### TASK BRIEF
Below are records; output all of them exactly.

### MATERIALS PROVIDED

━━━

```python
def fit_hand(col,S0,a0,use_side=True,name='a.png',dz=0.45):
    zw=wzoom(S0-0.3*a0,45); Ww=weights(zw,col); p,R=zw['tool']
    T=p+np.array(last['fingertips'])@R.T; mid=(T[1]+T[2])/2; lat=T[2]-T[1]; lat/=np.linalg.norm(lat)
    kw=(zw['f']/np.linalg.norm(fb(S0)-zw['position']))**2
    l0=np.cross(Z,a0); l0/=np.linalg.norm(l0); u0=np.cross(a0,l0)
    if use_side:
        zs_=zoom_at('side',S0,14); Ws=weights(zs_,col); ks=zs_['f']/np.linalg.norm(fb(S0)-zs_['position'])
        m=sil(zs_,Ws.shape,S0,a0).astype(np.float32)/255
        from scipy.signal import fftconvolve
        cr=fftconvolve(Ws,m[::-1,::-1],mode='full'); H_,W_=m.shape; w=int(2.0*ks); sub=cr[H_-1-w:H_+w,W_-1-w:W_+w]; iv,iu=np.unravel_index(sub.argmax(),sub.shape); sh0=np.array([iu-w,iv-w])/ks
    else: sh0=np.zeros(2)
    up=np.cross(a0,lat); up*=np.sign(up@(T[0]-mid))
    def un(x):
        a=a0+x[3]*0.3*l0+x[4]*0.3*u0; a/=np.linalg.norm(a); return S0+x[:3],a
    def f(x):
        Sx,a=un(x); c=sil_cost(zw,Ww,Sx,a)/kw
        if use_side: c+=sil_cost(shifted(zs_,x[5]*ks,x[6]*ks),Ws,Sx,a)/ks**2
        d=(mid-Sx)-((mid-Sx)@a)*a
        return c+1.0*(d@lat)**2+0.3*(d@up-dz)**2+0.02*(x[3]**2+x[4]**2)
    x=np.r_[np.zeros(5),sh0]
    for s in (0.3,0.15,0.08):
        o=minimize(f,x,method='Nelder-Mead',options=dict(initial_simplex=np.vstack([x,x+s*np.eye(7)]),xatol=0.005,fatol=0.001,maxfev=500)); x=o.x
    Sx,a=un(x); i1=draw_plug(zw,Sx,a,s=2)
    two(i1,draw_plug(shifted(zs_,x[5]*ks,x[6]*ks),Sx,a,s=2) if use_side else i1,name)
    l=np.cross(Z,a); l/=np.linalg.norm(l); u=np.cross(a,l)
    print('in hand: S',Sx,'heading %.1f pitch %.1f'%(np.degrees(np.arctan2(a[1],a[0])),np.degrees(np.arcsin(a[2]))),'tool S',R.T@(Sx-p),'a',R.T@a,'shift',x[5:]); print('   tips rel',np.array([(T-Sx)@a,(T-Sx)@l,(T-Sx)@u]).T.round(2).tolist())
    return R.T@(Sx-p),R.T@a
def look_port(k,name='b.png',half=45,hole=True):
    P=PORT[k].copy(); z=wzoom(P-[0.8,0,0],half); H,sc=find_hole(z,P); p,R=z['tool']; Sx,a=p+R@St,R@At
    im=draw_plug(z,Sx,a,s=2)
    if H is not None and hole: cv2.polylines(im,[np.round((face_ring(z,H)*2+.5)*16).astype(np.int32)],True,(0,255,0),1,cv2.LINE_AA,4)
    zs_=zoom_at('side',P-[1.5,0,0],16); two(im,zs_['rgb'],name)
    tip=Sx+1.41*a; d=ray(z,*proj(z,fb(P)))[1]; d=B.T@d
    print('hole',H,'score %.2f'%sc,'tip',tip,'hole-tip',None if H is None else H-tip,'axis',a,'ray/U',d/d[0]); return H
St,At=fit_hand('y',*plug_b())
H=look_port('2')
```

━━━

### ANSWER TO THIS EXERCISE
```python
def fit_hand(col,S0,a0,use_side=True,name='a.png',dz=0.45):
    zw=wzoom(S0-0.3*a0,45); Ww=weights(zw,col); p,R=zw['tool']
    T=p+np.array(last['fingertips'])@R.T; mid=(T[1]+T[2])/2; lat=T[2]-T[1]; lat/=np.linalg.norm(lat)
    kw=(zw['f']/np.linalg.norm(fb(S0)-zw['position']))**2
    l0=np.cross(Z,a0); l0/=np.linalg.norm(l0); u0=np.cross(a0,l0)
    if use_side:
        zs_=zoom_at('side',S0,14); Ws=weights(zs_,col); ks=zs_['f']/np.linalg.norm(fb(S0)-zs_['position'])
        m=sil(zs_,Ws.shape,S0,a0).astype(np.float32)/255
        from scipy.signal import fftconvolve
        cr=fftconvolve(Ws,m[::-1,::-1],mode='full'); H_,W_=m.shape; w=int(2.0*ks); sub=cr[H_-1-w:H_+w,W_-1-w:W_+w]; iv,iu=np.unravel_index(sub.argmax(),sub.shape); sh0=np.array([iu-w,iv-w])/ks
    else: sh0=np.zeros(2)
    up=np.cross(a0,lat); up*=np.sign(up@(T[0]-mid))
    def un(x):
        a=a0+x[3]*0.3*l0+x[4]*0.3*u0; a/=np.linalg.norm(a); return S0+x[:3],a
    def f(x):
        Sx,a=un(x); c=sil_cost(zw,Ww,Sx,a)/kw
        if use_side: c+=sil_cost(shifted(zs_,x[5]*ks,x[6]*ks),Ws,Sx,a)/ks**2
        d=(mid-Sx)-((mid-Sx)@a)*a
        return c+1.0*(d@lat)**2+0.3*(d@up-dz)**2+0.02*(x[3]**2+x[4]**2)
    x=np.r_[np.zeros(5),sh0]
    for s in (0.3,0.15,0.08):
        o=minimize(f,x,method='Nelder-Mead',options=dict(initial_simplex=np.vstack([x,x+s*np.eye(7)]),xatol=0.005,fatol=0.001,maxfev=500)); x=o.x
    Sx,a=un(x); i1=draw_plug(zw,Sx,a,s=2)
    two(i1,draw_plug(shifted(zs_,x[5]*ks,x[6]*ks),Sx,a,s=2) if use_side else i1,name)
    l=np.cross(Z,a); l/=np.linalg.norm(l); u=np.cross(a,l)
    print('in hand: S',Sx,'heading %.1f pitch %.1f'%(np.degrees(np.arctan2(a[1],a[0])),np.degrees(np.arcsin(a[2]))),'tool S',R.T@(Sx-p),'a',R.T@a,'shift',x[5:]); print('   tips rel',np.array([(T-Sx)@a,(T-Sx)@l,(T-Sx)@u]).T.round(2).tolist())
    return R.T@(Sx-p),R.T@a
def look_port(k,name='b.png',half=45,hole=True):
    P=PORT[k].copy(); z=wzoom(P-[0.8,0,0],half); H,sc=find_hole(z,P); p,R=z['tool']; Sx,a=p+R@St,R@At
    im=draw_plug(z,Sx,a,s=2)
    if H is not None and hole: cv2.polylines(im,[np.round((face_ring(z,H)*2+.5)*16).astype(np.int32)],True,(0,255,0),1,cv2.LINE_AA,4)
    zs_=zoom_at('side',P-[1.5,0,0],16); two(im,zs_['rgb'],name)
    tip=Sx+1.41*a; d=ray(z,*proj(z,fb(P)))[1]; d=B.T@d
    print('hole',H,'score %.2f'%sc,'tip',tip,'hole-tip',None if H is None else H-tip,'axis',a,'ray/U',d/d[0]); return H
St,At=fit_hand('y',*plug_b())
H=look_port('2')
```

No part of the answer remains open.